Wilcox’s most direct and evanescent exploration of mark-making comes in the final act of Trace of Life and concerns the boardwalks and footpaths which weave through Fire Island. A haven of the queer community for many decades, and a space of prelapsarian hedonism in the popular imagination prior to the AIDS epidemic, Fire Island still retains the same infrastructure of its heyday in the form of slatted wooden walkways as the primary means of travel. Focusing his camera on these boards, Wilcox breathes imaginative life into the footprints which once touched them, attempting to envision a marker of human presence that, if it was ever visible to begin with, has long since faded over the course of a distant afternoon. In exploring these intangible traces, Wilcox ponders the relationship between visibility and truth, playfully upending the role of the artist as a creator of tangible objects, and imbuing through his vision a sense of life steeped in and informed by the past, where the presence of those who came before exudes in the memory of their footfalls.
T. J. Wilcox was born in 1965 in Seattle and currently lives in New York. He attended the School of Visual Arts in New York (BFA 1989) and Art Center College of Design in Pasadena, Calif. (MFA 1995).
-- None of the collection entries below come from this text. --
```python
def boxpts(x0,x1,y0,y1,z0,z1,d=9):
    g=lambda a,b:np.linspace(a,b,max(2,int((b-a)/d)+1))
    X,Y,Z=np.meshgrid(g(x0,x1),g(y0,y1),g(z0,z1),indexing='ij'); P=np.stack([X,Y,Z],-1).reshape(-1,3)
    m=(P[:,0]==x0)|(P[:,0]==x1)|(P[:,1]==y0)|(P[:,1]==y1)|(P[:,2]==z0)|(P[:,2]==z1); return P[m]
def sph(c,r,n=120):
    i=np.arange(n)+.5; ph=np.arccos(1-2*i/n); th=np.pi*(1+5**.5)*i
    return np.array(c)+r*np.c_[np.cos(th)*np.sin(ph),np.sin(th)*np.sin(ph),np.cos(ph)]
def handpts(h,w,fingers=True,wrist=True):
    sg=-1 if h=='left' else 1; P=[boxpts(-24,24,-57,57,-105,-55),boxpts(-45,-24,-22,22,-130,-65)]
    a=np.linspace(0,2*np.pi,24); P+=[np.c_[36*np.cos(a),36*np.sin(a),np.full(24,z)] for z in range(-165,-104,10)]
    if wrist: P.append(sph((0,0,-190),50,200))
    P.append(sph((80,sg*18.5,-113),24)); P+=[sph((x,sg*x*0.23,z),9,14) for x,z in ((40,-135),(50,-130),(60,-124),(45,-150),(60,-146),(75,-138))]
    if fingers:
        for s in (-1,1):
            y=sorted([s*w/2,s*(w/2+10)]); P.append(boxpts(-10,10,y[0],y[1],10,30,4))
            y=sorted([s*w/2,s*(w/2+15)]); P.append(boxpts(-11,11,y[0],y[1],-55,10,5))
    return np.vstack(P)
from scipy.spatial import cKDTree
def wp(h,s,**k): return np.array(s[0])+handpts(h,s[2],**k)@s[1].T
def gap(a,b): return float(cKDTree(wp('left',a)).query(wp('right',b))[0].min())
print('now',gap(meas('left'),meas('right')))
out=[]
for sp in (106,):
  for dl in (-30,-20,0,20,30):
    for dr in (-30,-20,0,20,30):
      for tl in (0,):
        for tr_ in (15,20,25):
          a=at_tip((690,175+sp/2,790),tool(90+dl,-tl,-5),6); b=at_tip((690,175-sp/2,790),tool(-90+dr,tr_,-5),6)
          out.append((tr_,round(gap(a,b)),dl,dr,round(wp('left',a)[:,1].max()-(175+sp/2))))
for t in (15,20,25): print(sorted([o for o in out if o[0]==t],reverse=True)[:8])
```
Wilcox’s photographs and films are made from a combination of digital video and 16-mm footage, directed and shot by the artist and carefully researched archival footage. He directs live action sequences and produces traditional stop-action and digital animation. This variety of moving image mediums weaves together in his collage-like work, resulting in narrative films of visual and textual complexity. One-person exhibitions include the Whitney Museum, New York, the Stedelijk Museum, Amsterdam; Museum Ludwig, Cologne; Kunstverein Munich; UC Berkeley Art Museum; Kunsthaus Glarus, Switzerland and the Institute of Contemporary Art, London. His films have been screened at the Museum of Modern Art, New York, and the Tate Modern, London.